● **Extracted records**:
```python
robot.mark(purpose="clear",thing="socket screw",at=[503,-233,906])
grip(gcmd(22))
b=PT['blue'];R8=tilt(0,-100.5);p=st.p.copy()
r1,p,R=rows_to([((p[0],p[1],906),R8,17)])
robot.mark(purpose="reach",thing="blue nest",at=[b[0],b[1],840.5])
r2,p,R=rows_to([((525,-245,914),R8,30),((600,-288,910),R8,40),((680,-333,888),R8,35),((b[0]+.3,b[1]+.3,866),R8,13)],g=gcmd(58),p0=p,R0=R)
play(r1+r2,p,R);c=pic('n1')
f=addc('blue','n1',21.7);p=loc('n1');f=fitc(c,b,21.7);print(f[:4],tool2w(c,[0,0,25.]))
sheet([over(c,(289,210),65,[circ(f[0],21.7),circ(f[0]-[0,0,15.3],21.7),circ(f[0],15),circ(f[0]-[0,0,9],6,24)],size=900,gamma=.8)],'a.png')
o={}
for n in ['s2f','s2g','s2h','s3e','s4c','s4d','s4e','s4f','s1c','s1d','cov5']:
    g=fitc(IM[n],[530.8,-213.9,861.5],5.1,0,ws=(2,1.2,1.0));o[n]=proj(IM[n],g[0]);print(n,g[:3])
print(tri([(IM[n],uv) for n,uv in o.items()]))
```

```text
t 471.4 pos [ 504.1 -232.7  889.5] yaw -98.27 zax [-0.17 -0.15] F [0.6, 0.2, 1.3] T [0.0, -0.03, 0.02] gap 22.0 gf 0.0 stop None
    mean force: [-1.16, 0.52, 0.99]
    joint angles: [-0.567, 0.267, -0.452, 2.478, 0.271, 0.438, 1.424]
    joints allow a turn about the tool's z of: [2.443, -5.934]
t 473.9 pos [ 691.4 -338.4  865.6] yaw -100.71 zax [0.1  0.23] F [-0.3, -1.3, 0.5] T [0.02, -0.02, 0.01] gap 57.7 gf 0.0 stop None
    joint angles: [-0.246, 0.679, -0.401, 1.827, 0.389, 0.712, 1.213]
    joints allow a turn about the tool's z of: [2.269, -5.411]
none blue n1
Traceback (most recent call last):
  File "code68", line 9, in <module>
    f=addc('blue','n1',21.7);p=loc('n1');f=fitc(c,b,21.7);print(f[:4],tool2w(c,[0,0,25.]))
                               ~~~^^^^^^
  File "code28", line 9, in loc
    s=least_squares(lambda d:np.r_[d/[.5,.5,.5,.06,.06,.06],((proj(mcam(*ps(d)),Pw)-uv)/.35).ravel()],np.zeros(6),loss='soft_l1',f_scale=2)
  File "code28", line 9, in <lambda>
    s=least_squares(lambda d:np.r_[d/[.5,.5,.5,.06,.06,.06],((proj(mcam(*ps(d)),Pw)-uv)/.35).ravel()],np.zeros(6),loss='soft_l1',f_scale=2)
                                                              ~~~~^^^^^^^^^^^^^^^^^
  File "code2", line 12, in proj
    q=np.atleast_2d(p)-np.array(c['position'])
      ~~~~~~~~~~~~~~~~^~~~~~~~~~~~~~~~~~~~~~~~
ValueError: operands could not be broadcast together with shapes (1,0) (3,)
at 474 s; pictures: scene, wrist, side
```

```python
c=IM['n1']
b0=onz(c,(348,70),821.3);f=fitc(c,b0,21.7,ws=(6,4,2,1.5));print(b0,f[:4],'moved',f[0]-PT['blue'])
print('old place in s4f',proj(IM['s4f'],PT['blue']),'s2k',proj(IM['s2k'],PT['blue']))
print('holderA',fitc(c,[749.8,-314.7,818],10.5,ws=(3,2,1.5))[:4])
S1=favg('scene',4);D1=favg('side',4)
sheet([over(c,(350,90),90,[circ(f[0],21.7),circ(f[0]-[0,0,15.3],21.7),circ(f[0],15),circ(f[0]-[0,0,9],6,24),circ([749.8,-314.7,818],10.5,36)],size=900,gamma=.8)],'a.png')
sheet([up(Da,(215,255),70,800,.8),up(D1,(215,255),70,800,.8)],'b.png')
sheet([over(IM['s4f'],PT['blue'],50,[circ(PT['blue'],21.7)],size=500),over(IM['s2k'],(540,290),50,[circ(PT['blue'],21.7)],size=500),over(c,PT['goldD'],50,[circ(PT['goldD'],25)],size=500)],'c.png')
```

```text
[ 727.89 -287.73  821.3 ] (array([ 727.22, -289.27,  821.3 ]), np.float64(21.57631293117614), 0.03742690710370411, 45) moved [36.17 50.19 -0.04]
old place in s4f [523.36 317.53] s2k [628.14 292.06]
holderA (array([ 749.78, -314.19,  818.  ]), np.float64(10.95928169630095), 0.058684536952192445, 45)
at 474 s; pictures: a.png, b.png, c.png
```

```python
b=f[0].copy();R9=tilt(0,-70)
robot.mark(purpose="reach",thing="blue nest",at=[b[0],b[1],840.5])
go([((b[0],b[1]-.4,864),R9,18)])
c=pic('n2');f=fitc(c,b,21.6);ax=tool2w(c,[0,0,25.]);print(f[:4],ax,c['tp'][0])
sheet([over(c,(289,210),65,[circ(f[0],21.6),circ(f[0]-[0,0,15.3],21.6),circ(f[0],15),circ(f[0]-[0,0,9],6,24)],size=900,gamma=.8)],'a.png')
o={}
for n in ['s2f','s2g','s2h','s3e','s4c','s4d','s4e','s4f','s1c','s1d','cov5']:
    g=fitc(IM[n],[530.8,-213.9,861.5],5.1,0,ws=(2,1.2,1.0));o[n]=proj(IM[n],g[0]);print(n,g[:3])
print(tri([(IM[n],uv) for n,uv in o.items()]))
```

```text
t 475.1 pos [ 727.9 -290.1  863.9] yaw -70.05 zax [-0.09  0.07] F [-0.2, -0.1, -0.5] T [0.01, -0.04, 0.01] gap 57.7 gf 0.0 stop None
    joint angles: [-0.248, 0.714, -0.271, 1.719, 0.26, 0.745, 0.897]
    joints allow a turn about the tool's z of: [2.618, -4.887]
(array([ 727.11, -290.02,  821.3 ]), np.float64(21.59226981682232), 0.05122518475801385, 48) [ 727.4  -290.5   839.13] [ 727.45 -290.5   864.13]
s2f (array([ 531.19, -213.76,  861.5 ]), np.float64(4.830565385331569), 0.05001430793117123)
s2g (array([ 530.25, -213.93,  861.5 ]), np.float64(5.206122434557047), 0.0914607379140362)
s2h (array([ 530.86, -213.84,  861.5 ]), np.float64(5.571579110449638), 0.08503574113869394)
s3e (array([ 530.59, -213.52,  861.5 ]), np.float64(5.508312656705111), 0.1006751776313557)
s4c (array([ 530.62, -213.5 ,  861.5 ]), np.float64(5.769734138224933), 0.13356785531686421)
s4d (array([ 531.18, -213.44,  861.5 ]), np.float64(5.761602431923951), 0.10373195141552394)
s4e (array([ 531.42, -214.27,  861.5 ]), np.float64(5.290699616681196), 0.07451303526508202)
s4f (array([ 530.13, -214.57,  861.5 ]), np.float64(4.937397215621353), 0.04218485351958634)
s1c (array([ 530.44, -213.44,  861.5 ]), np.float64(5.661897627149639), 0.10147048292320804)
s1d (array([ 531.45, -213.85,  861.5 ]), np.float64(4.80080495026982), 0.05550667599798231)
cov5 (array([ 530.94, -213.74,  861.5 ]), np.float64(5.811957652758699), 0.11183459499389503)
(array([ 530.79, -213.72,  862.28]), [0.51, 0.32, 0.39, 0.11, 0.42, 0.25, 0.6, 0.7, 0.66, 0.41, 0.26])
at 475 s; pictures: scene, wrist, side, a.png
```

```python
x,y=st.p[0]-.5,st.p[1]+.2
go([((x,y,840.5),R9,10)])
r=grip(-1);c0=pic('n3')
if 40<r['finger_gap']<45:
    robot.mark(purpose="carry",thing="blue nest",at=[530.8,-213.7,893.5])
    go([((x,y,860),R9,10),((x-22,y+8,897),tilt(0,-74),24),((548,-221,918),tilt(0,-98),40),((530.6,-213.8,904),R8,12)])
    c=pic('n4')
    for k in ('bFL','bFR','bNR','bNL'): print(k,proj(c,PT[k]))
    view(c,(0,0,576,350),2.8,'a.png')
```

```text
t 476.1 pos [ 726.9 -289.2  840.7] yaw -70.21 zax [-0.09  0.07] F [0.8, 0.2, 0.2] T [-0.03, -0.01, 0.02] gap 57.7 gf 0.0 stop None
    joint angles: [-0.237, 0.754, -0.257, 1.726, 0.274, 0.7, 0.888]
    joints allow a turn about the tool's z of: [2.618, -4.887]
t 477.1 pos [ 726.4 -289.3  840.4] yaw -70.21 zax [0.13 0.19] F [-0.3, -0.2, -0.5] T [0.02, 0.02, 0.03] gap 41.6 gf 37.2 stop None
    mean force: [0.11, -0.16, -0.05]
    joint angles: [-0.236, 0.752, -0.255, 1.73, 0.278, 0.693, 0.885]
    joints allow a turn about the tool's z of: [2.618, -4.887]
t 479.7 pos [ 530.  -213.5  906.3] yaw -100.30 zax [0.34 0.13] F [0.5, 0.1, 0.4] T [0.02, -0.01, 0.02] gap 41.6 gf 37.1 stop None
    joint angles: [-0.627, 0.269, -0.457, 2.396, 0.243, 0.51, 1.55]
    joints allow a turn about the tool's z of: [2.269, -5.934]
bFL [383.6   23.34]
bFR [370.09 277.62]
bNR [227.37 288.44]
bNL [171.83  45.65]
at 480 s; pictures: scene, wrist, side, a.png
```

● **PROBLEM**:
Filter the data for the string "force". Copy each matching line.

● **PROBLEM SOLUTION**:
    mean force: [-1.16, 0.52, 0.99]
    mean force: [0.11, -0.16, -0.05]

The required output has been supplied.